How much do interpreters and translators make in North Dakota?
The median is $48,190 a year, that works out to about $23 an hour. But the range is wide: entry-level workers start around $39,650, and experienced interpreters and translators can clear $73,030. These are BLS numbers, based on employer-reported data, not self-reported surveys.
Is $48K enough to live in North Dakota?
On that salary, you'd take home roughly $3,318/month after taxes. A 2-bedroom here rents for about $1,034/month, which eats 31.2% of your paycheck.
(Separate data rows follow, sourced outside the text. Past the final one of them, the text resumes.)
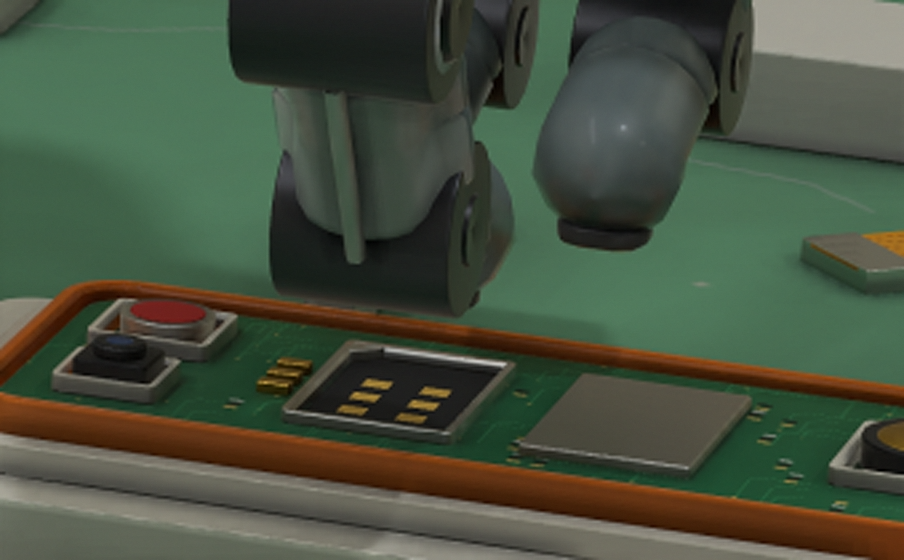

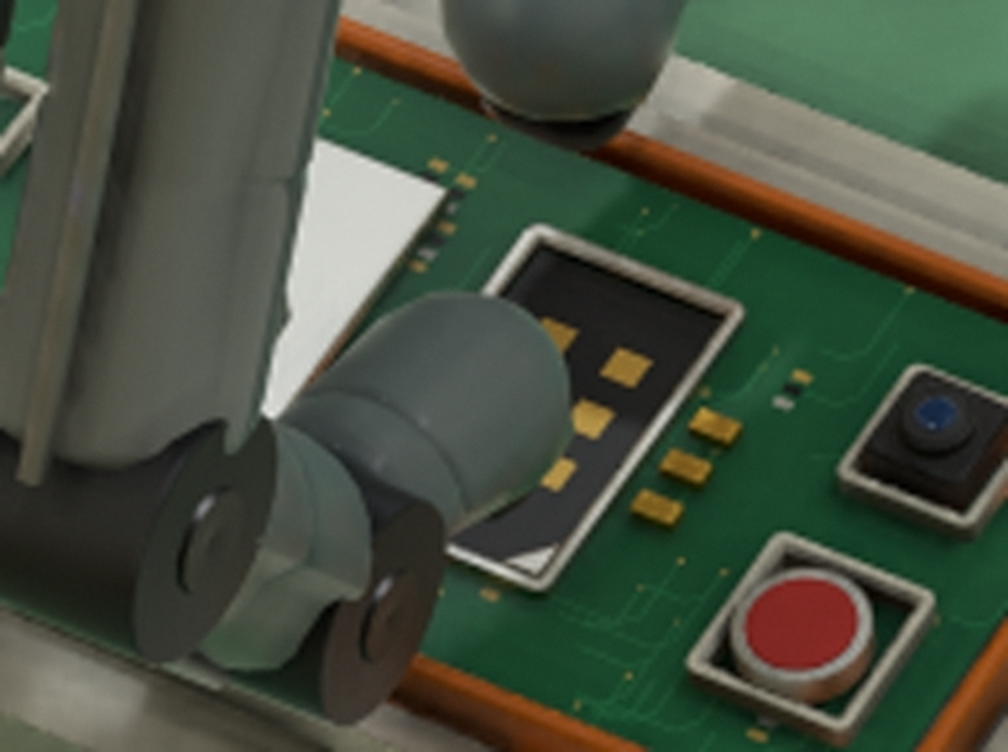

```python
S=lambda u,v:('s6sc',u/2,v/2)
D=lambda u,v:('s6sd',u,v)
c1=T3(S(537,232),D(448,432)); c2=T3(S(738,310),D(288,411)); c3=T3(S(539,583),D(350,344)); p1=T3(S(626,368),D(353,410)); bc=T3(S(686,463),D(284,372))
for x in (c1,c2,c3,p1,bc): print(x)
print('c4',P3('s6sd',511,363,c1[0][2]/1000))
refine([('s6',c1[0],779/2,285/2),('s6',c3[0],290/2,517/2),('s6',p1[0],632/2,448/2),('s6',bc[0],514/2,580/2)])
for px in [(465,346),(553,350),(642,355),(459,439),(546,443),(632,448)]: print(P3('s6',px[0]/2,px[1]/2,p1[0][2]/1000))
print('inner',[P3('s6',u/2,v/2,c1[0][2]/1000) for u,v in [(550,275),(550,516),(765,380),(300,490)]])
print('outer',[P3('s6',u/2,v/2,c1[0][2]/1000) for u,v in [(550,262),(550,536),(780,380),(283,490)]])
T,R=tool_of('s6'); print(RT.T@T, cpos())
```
That's above the 30% rule of thumb, housing will be a stretch at the median salary, though you can manage with roommates or a smaller place.
How far does a interpreters and translators salary go in North Dakota?
North Dakota has a Regional Price Parity of 88.89 (100 is the national average). That's below average, your money stretches further here than the raw salary number suggests. After cost-of-living adjustment, the median interpreters and translators salary is worth about $54,213 in national-average purchasing power.
Where do interpreters and translators get paid the most?
The table above ranks every state by median pay for this role. Keep in mind that the highest-paying states tend to have the highest costs of living, so the top salary doesn't always mean the most money in your pocket.